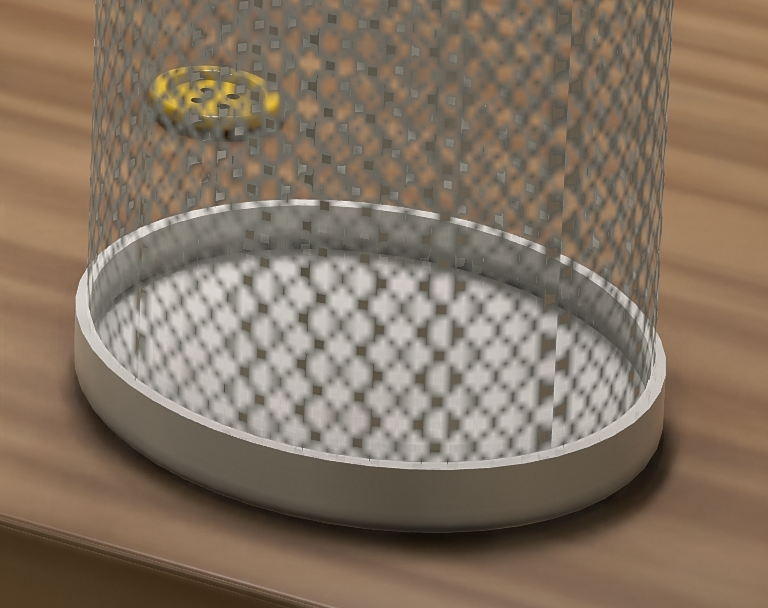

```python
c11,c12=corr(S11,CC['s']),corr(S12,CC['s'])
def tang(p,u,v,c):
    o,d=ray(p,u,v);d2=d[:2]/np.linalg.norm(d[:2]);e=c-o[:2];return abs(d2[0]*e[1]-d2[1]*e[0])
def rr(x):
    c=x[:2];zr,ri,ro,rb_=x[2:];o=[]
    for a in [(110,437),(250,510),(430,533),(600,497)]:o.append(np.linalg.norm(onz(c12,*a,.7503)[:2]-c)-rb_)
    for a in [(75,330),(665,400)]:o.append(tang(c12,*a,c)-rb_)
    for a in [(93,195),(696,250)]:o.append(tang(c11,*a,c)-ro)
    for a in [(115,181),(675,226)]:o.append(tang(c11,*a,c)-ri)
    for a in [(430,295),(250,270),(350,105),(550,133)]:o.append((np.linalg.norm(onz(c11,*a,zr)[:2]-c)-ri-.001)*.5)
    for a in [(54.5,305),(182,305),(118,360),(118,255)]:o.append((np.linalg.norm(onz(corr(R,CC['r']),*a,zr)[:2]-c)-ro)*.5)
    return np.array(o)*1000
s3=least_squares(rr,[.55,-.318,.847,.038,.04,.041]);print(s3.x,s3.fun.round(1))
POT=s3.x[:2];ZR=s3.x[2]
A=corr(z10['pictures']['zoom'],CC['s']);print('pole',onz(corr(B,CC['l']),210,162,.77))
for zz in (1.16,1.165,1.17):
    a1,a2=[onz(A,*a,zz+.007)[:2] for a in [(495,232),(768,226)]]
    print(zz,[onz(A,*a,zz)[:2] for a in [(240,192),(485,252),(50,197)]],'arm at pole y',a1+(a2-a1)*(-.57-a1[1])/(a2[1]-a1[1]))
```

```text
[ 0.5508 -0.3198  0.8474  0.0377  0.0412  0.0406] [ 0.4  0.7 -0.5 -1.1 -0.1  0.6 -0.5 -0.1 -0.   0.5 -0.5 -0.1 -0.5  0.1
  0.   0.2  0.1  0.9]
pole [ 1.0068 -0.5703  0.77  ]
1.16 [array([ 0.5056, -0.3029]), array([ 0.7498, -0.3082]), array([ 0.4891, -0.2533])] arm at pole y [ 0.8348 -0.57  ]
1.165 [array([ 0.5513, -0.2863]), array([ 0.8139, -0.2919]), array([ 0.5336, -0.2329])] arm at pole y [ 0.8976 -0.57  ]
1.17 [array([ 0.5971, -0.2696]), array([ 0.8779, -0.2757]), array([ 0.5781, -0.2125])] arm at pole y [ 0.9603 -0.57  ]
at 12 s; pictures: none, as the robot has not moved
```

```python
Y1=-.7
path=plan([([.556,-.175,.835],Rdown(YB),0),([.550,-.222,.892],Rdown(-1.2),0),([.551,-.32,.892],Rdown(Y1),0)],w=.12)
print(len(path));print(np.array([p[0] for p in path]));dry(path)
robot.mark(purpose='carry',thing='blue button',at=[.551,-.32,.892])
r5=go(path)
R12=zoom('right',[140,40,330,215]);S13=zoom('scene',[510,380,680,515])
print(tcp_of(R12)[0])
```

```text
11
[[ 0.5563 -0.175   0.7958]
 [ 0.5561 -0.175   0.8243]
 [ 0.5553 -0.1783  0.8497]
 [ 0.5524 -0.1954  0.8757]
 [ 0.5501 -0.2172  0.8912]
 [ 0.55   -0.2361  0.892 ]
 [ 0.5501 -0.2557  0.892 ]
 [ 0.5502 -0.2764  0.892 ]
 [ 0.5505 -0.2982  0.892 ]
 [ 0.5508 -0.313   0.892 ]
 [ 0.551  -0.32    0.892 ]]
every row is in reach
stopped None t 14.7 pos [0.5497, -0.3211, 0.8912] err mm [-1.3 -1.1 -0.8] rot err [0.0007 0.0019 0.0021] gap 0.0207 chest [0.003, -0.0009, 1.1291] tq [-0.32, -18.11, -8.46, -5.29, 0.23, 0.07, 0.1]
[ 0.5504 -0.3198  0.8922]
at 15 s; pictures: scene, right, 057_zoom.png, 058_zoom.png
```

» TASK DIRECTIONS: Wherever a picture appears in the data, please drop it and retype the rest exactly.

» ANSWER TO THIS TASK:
```python
c11,c12=corr(S11,CC['s']),corr(S12,CC['s'])
def tang(p,u,v,c):
    o,d=ray(p,u,v);d2=d[:2]/np.linalg.norm(d[:2]);e=c-o[:2];return abs(d2[0]*e[1]-d2[1]*e[0])
def rr(x):
    c=x[:2];zr,ri,ro,rb_=x[2:];o=[]
    for a in [(110,437),(250,510),(430,533),(600,497)]:o.append(np.linalg.norm(onz(c12,*a,.7503)[:2]-c)-rb_)
    for a in [(75,330),(665,400)]:o.append(tang(c12,*a,c)-rb_)
    for a in [(93,195),(696,250)]:o.append(tang(c11,*a,c)-ro)
    for a in [(115,181),(675,226)]:o.append(tang(c11,*a,c)-ri)
    for a in [(430,295),(250,270),(350,105),(550,133)]:o.append((np.linalg.norm(onz(c11,*a,zr)[:2]-c)-ri-.001)*.5)
    for a in [(54.5,305),(182,305),(118,360),(118,255)]:o.append((np.linalg.norm(onz(corr(R,CC['r']),*a,zr)[:2]-c)-ro)*.5)
    return np.array(o)*1000
s3=least_squares(rr,[.55,-.318,.847,.038,.04,.041]);print(s3.x,s3.fun.round(1))
POT=s3.x[:2];ZR=s3.x[2]
A=corr(z10['pictures']['zoom'],CC['s']);print('pole',onz(corr(B,CC['l']),210,162,.77))
for zz in (1.16,1.165,1.17):
    a1,a2=[onz(A,*a,zz+.007)[:2] for a in [(495,232),(768,226)]]
    print(zz,[onz(A,*a,zz)[:2] for a in [(240,192),(485,252),(50,197)]],'arm at pole y',a1+(a2-a1)*(-.57-a1[1])/(a2[1]-a1[1]))
```

```text
[ 0.5508 -0.3198  0.8474  0.0377  0.0412  0.0406] [ 0.4  0.7 -0.5 -1.1 -0.1  0.6 -0.5 -0.1 -0.   0.5 -0.5 -0.1 -0.5  0.1
  0.   0.2  0.1  0.9]
pole [ 1.0068 -0.5703  0.77  ]
1.16 [array([ 0.5056, -0.3029]), array([ 0.7498, -0.3082]), array([ 0.4891, -0.2533])] arm at pole y [ 0.8348 -0.57  ]
1.165 [array([ 0.5513, -0.2863]), array([ 0.8139, -0.2919]), array([ 0.5336, -0.2329])] arm at pole y [ 0.8976 -0.57  ]
1.17 [array([ 0.5971, -0.2696]), array([ 0.8779, -0.2757]), array([ 0.5781, -0.2125])] arm at pole y [ 0.9603 -0.57  ]
at 12 s; pictures: none, as the robot has not moved
```

```python
Y1=-.7
path=plan([([.556,-.175,.835],Rdown(YB),0),([.550,-.222,.892],Rdown(-1.2),0),([.551,-.32,.892],Rdown(Y1),0)],w=.12)
print(len(path));print(np.array([p[0] for p in path]));dry(path)
robot.mark(purpose='carry',thing='blue button',at=[.551,-.32,.892])
r5=go(path)
R12=zoom('right',[140,40,330,215]);S13=zoom('scene',[510,380,680,515])
print(tcp_of(R12)[0])
```

```text
11
[[ 0.5563 -0.175   0.7958]
 [ 0.5561 -0.175   0.8243]
 [ 0.5553 -0.1783  0.8497]
 [ 0.5524 -0.1954  0.8757]
 [ 0.5501 -0.2172  0.8912]
 [ 0.55   -0.2361  0.892 ]
 [ 0.5501 -0.2557  0.892 ]
 [ 0.5502 -0.2764  0.892 ]
 [ 0.5505 -0.2982  0.892 ]
 [ 0.5508 -0.313   0.892 ]
 [ 0.551  -0.32    0.892 ]]
every row is in reach
stopped None t 14.7 pos [0.5497, -0.3211, 0.8912] err mm [-1.3 -1.1 -0.8] rot err [0.0007 0.0019 0.0021] gap 0.0207 chest [0.003, -0.0009, 1.1291] tq [-0.32, -18.11, -8.46, -5.29, 0.23, 0.07, 0.1]
[ 0.5504 -0.3198  0.8922]
at 15 s; pictures: scene, right, 057_zoom.png, 058_zoom.png
```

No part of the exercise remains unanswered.